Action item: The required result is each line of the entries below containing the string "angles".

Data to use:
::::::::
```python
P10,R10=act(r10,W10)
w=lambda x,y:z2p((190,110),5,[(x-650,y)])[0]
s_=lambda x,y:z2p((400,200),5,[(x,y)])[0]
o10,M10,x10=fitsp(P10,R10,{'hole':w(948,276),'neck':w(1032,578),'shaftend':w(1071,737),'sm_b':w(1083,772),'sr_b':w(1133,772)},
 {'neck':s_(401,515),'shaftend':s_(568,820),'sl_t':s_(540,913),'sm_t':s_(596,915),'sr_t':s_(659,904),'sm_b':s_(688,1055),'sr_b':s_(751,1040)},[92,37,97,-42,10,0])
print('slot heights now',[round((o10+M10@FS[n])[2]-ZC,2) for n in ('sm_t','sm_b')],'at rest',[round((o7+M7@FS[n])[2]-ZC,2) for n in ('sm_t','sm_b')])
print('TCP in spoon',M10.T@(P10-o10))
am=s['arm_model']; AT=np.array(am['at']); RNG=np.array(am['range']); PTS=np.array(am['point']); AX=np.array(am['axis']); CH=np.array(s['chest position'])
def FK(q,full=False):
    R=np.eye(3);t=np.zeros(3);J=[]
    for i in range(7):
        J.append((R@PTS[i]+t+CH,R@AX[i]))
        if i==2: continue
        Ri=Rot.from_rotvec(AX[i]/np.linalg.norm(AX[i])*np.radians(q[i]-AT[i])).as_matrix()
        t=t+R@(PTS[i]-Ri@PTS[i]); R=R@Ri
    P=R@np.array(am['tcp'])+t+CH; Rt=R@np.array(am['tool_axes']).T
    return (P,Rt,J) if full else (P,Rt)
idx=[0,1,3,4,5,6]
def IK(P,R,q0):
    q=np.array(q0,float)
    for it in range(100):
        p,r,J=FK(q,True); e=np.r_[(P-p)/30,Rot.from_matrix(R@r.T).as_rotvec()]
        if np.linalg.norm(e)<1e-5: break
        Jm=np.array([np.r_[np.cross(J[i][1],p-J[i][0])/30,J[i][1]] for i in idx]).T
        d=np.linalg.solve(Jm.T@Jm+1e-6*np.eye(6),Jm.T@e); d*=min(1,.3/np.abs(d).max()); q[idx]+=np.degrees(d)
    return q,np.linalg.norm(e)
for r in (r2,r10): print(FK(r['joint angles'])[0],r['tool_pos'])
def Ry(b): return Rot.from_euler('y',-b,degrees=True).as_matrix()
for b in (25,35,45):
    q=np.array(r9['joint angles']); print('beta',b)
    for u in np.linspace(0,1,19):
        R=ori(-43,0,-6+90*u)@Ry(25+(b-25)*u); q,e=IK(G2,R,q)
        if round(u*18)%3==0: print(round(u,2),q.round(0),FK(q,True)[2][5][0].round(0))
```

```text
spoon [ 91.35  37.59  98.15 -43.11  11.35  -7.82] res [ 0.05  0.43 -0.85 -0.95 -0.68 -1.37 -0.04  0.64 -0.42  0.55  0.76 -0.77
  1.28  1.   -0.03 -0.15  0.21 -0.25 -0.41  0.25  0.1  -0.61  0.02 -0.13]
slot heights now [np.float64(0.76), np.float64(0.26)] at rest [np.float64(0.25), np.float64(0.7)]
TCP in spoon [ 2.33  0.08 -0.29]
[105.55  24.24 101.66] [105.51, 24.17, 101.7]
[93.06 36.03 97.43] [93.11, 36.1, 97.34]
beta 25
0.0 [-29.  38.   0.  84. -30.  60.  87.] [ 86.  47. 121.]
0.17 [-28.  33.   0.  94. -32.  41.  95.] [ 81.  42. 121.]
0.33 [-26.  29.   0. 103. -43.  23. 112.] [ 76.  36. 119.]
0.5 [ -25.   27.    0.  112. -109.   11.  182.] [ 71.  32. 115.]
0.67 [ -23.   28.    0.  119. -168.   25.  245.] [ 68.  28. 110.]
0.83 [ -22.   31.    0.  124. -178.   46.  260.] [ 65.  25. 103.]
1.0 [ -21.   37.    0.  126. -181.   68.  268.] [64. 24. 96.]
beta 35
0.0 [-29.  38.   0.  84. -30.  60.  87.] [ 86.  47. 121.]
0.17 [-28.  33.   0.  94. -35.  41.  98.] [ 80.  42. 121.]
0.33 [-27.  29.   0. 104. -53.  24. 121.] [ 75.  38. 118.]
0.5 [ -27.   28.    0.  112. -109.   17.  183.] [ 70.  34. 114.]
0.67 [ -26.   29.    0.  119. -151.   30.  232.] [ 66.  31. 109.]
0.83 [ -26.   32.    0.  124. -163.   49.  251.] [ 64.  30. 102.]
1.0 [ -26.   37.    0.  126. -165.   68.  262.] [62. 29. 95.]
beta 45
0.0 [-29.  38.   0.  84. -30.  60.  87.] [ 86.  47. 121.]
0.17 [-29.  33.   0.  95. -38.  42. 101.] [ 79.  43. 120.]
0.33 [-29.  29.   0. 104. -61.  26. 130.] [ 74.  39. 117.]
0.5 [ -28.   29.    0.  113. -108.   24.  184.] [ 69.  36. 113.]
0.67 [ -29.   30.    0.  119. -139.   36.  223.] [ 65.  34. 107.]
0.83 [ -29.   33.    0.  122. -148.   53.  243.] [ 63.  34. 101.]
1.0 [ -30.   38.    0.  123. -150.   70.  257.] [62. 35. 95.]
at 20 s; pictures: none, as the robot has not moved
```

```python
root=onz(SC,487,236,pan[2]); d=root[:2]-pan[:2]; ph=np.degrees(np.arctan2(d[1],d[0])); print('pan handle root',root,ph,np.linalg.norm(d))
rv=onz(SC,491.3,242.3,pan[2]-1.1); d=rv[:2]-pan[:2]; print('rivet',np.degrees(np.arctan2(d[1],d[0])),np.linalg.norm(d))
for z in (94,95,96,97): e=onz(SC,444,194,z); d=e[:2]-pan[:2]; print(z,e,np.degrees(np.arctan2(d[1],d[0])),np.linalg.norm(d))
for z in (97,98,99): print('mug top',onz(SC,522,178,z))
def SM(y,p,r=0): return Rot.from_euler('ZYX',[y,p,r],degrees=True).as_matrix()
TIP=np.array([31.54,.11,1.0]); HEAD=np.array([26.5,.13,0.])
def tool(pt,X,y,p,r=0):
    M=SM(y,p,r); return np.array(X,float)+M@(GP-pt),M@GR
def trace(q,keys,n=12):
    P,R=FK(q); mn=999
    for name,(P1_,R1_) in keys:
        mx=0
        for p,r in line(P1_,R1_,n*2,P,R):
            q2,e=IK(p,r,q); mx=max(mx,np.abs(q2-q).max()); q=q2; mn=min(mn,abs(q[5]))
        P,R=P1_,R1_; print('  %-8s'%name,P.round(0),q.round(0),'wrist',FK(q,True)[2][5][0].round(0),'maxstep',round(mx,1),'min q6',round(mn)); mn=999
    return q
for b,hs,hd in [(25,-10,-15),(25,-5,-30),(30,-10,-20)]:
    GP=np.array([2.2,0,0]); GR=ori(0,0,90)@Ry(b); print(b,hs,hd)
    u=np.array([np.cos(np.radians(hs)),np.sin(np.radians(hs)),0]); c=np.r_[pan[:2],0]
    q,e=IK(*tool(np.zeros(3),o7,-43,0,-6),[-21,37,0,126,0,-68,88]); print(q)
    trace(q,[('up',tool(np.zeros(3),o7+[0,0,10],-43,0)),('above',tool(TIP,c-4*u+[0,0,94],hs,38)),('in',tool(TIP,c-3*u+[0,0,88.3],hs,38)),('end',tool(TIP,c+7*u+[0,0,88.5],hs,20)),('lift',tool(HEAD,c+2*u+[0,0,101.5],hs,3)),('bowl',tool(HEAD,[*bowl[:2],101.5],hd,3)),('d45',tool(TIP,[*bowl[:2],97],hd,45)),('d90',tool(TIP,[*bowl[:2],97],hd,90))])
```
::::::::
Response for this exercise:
for r in (r2,r10): print(FK(r['joint angles'])[0],r['tool_pos'])
    q=np.array(r9['joint angles']); print('beta',b)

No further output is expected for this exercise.